Here's the connection between a non-zero value for PREFETCH DISABLED - NO BUFFER in -DISPLAY BUFFERPOOL output and synchronous read activity: when prefetch is disabled, the pages that would have been read into memory via a prefetch read I/O will likely still be sitting on disk when an application process needs them. What happens then? They are synchronously read into the buffer pool (while the application process waits). Thus, incidents of prefetch being disabled can increase synchronous read activity; furthermore, with far fewer buffers (versus the default) in this pool being available for holding prefetch-read pages, pages that had been brought into memory via prefetch were quickly being flushed out of the pool to make room for other prefetch-read pages, and that meant that they couldn't be re-referenced without driving more I/Os, and that also worked to drive up synchronous read activity for the pool.

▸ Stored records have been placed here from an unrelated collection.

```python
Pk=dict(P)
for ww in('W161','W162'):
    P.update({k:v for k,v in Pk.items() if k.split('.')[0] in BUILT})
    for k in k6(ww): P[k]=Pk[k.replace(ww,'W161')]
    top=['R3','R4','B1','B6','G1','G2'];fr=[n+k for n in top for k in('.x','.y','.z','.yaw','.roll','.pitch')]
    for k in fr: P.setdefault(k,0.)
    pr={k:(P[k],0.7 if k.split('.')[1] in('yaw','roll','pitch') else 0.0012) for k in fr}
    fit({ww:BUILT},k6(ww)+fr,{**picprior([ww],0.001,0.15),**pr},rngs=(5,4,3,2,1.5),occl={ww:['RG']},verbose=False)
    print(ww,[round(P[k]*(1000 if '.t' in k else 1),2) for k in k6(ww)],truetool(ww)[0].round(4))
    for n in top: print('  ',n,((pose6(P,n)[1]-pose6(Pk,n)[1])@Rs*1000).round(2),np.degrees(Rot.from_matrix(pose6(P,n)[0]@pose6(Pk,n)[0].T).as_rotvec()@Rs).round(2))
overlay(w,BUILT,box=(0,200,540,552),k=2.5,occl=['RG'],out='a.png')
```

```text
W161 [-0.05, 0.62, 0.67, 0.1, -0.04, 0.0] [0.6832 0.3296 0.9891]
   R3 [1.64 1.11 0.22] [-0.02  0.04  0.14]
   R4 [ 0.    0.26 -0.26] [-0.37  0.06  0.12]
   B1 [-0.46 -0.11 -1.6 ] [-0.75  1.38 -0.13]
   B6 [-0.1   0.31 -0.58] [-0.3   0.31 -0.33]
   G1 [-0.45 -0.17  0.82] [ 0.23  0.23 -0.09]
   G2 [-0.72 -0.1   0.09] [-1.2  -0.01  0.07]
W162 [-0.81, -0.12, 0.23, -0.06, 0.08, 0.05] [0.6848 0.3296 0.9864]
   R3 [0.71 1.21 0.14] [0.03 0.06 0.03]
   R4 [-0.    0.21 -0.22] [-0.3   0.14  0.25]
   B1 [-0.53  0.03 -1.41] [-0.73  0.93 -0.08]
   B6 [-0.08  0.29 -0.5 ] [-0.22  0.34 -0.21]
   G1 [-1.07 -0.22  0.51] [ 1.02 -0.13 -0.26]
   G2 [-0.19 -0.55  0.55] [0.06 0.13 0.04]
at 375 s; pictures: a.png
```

So, I told these folks (through their local IBM technical specialist) to significantly increase the VPSEQT setting for this buffer pool, and explained the rationale behind the recommendation. They ended up changing the sequential threshold for the pool back to the default value of 80. The results (shown in the buffer pool section of a DB2 monitor statistics long report for the DB2 subsystem) were quite positive and, I think, interesting: the frequency of prefetch being disabled due to a lack of buffer resources went from about 6 per minute to zero, and synchronous read activity dropped by 43%, even though the percentage of the pool's buffers set aside exclusively for synchronous reads went from 75% to 20%. With the VPSEQT change, more pages could be read into memory in an anticipatory fashion, and those pages, once prefetched into the pool, were likely to stay resident in the pool for a longer period of time, and the combination of these effects reduced the need to synchronously read pages from disk.

Here are what I see as the key take-aways from this case:
  • Do not discount the importance of prefetch reads. Some DB2 for z/OS people are overly focused on synchronous read activity, to the point that they will do things that negatively impact prefetch read operations for a buffer pool. That can be a mistake, leading in some cases to increased synchronous read activity.

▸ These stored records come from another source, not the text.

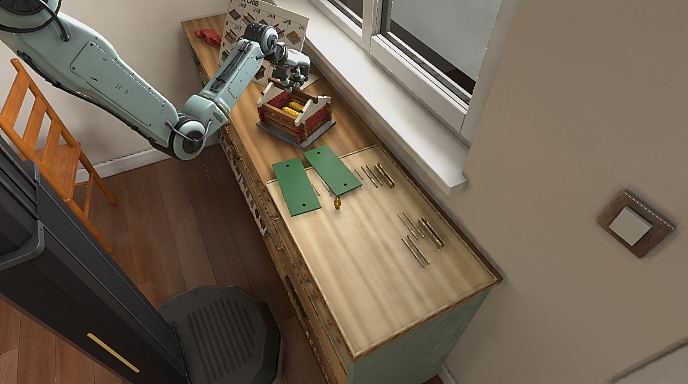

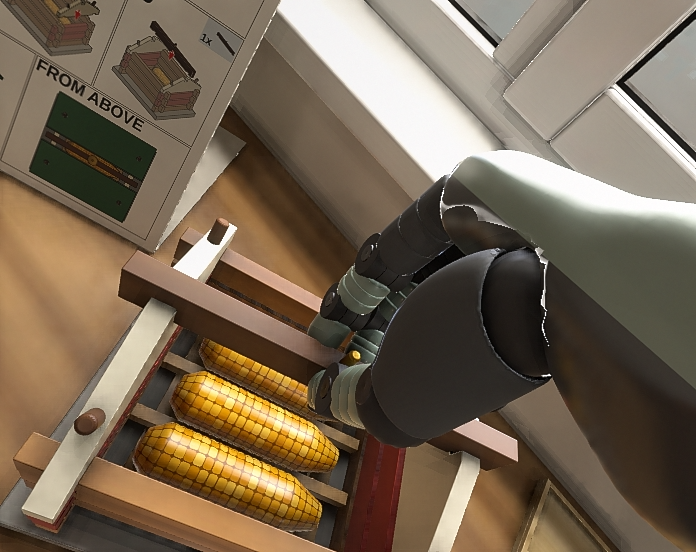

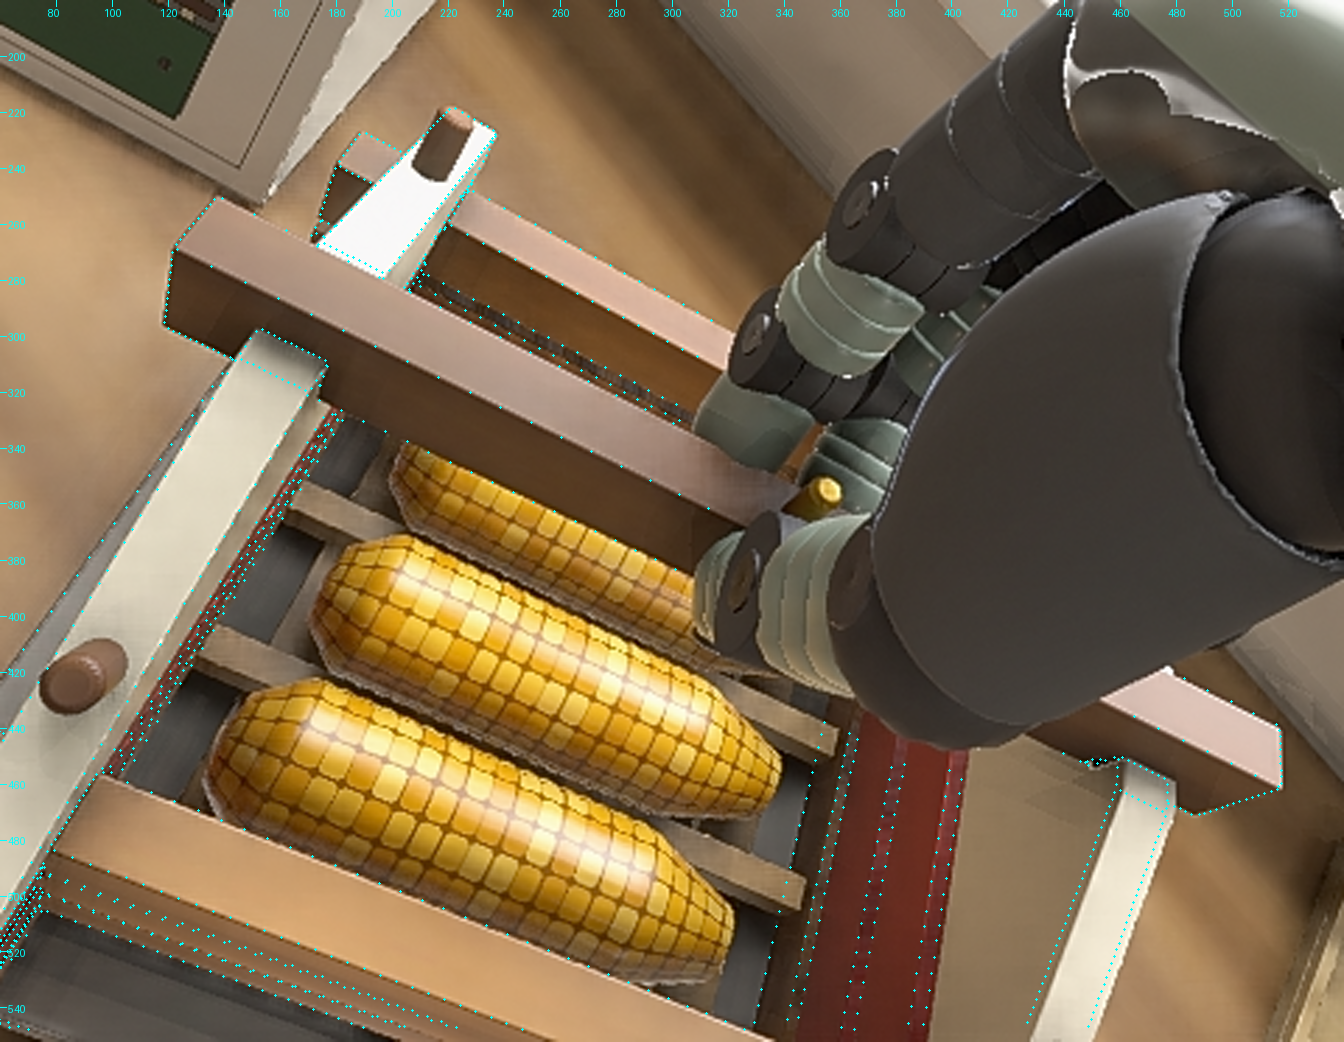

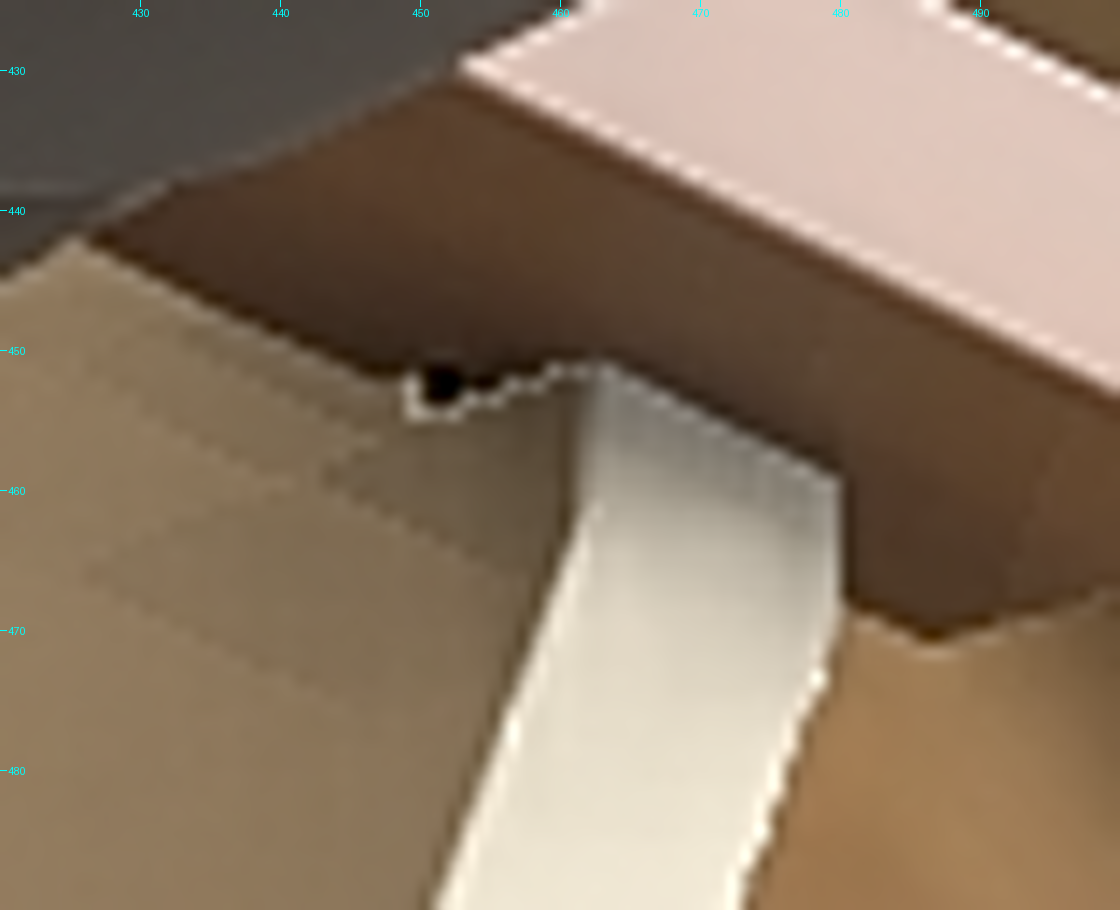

  • Be careful about reducing VPSEQT for a buffer pool. Such an adjustment might have an overall positive performance impact for a pool that has relatively little prefetch activity. Here, I'd look at the volume of prefetch requests (sequential, list, and dynamic) per second for the pool of interest. If that number is high (e.g., hundreds or more per second), DB2 has determined that asynchronous reads are the right choice for bringing many of the pages of objects assigned to the pool that are needed by programs into memory. If you squeeze down the resources with which DB2 can work in servicing prefetch requests, the result could be an undesirable increase in synchronous read activity. Even if you do think that you have a pool for which a lowering of the VPSEQT setting could be beneficial, don't go overboard. Don't change from VPSEQT=80 to some much-lower value in one fell swoop -- make more modest adjustments to VPSEQT and monitor results as you go along.
  • Monitor buffer pool activity in an ongoing fashion, using information from your DB2 monitor and/or the output of the -DISPLAY BUFFERPOOL DETAIL command (a form of this command that I like to use is -DISPLAY BUFFERPOOL(ACTIVE) DETAIL, and I like to issue that command once and then again in an hour to have an hour's worth of activity captured in the output of the second issuance of the command). Look for incidents of PREFETCH DISABLED - NO BUFFER and PREFETCH DISABLED - NO READ ENGINE (the latter can also be related to a lack of buffer resources, if that lack of resources leads to elevated levels of prefetch read I/O activity). If you see non-zero values in these fields for a buffer pool, first check the VPSEQT value for the pool, and consider changing that value to 80 if it is less than 80. If you already have VPSEQT=80 for the pool, consider making the pool larger, if you have the real storage in the z/OS LPAR to back a larger pool.

If you're a DB2 person, prefetch is your friend. Don't hobble it.